The German Chancellor, Dr Helmut Kohl, and his re-election chances have been hurt by the compromise on the European Central Bank (ECB) presidency, given his efforts to guarantee the integrity of the new European currency, commentators said yesterday.
The conservative Frankfurter Allgemeine newspaper said: "Kohl left for Brussels determined to see Dutch banker, Wim Duisenberg serve the full term. He came back with a mandate cut in half."
The Berliner Zeitung said: "The chancellor wanted to base his campaign on the euro. Monetary union is in fact the only theme on which voters still see Kohl better than his rival [Social Democrat candidate] Gerhard Schroeder.

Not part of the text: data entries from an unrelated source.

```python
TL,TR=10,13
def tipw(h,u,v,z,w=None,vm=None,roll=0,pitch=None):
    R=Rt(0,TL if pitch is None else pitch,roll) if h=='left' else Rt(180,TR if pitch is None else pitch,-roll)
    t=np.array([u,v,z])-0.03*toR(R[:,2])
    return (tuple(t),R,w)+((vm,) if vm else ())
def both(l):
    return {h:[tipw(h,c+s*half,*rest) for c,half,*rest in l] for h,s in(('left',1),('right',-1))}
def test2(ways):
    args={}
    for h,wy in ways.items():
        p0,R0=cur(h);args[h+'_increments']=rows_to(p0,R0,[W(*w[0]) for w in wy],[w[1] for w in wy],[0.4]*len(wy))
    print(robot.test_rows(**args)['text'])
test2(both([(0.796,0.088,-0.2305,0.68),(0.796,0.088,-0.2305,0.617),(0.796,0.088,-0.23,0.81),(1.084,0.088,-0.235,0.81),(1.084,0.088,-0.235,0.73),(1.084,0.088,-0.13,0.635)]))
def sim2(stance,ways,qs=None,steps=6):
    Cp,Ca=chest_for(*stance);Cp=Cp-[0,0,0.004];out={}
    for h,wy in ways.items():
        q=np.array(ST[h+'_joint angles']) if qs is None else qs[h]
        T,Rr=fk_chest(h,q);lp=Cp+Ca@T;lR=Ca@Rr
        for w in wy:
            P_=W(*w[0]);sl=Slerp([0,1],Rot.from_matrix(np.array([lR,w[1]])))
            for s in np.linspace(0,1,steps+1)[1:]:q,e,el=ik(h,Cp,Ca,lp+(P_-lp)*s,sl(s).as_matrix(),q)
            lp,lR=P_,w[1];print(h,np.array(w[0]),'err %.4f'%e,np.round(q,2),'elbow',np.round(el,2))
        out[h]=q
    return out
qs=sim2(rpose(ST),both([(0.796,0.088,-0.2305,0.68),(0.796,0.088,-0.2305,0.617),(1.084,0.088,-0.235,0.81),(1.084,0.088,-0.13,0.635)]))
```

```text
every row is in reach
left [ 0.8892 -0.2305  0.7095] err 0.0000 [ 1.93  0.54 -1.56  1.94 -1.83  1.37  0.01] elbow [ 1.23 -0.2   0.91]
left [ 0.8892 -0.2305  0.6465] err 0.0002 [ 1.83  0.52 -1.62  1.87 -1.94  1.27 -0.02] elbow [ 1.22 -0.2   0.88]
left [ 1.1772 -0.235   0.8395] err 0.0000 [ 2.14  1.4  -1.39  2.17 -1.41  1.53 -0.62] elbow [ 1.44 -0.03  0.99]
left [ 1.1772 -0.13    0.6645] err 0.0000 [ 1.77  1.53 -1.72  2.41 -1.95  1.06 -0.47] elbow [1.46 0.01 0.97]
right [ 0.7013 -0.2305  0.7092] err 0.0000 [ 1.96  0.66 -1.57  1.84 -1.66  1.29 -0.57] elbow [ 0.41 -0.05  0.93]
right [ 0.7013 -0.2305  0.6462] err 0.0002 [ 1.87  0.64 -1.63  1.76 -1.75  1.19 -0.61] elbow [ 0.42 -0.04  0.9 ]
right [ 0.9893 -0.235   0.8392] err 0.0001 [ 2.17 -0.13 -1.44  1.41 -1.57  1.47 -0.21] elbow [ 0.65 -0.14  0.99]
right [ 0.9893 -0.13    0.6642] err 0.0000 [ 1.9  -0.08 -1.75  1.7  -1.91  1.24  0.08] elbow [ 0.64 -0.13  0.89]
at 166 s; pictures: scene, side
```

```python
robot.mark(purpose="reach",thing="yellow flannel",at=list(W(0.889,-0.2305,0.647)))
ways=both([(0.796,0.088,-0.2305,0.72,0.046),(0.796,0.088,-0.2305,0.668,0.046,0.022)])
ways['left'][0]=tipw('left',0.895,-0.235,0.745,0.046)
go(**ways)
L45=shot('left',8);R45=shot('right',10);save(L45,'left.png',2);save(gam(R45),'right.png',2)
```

"But with his inglorious concessions, he will have a hard time explaining how he plans on being a factor in the major reforms of the European Union."
Dr Kohl is crippled at home for September's general elections by record post-war levels of unemployment. But he had repeatedly stressed in the run-up to the weekend EU summit that Germany needs him - and his 16 years of experience as chancellor - to shepherd in the euro, much as he oversaw the unification of Germany in 1990.
He said in parliament last week that he was sure fears among most Germans about the new currency would prove unfounded, as it would be as strong as the mark that has stood for economic strength in Germany since the second World War. The compromise at the summit, however, splitting the eight-year ECB presidency term between Mr Duisenberg and Mr Jean-Claude Trichet of France, leaves Dr Kohl looking inept. In March he had called such a deal "absurd" and contrary to the Maastricht Treaty that lays the groundwork for the euro.
The dispute in Brussels showed political quarrelling over a central bank that is supposed to be independent in its administration of the euro, the currency that will begin with 11 nations on January 1st.
And it showed the French-German rivalry at the heart of the administration of a currency for which the Germans had been looking to Mr Duisenberg to guarantee as inflation-protected as the mark.
For the German opposition Social Democrats, Ms Ingrid Matthaeus-Maier said Dr Kohl was responsible for the dissension in Brussels that left him opposing the French President, Mr Jacques Chirac, who wanted Mr Trichet to be appointed for half of the eight-year term.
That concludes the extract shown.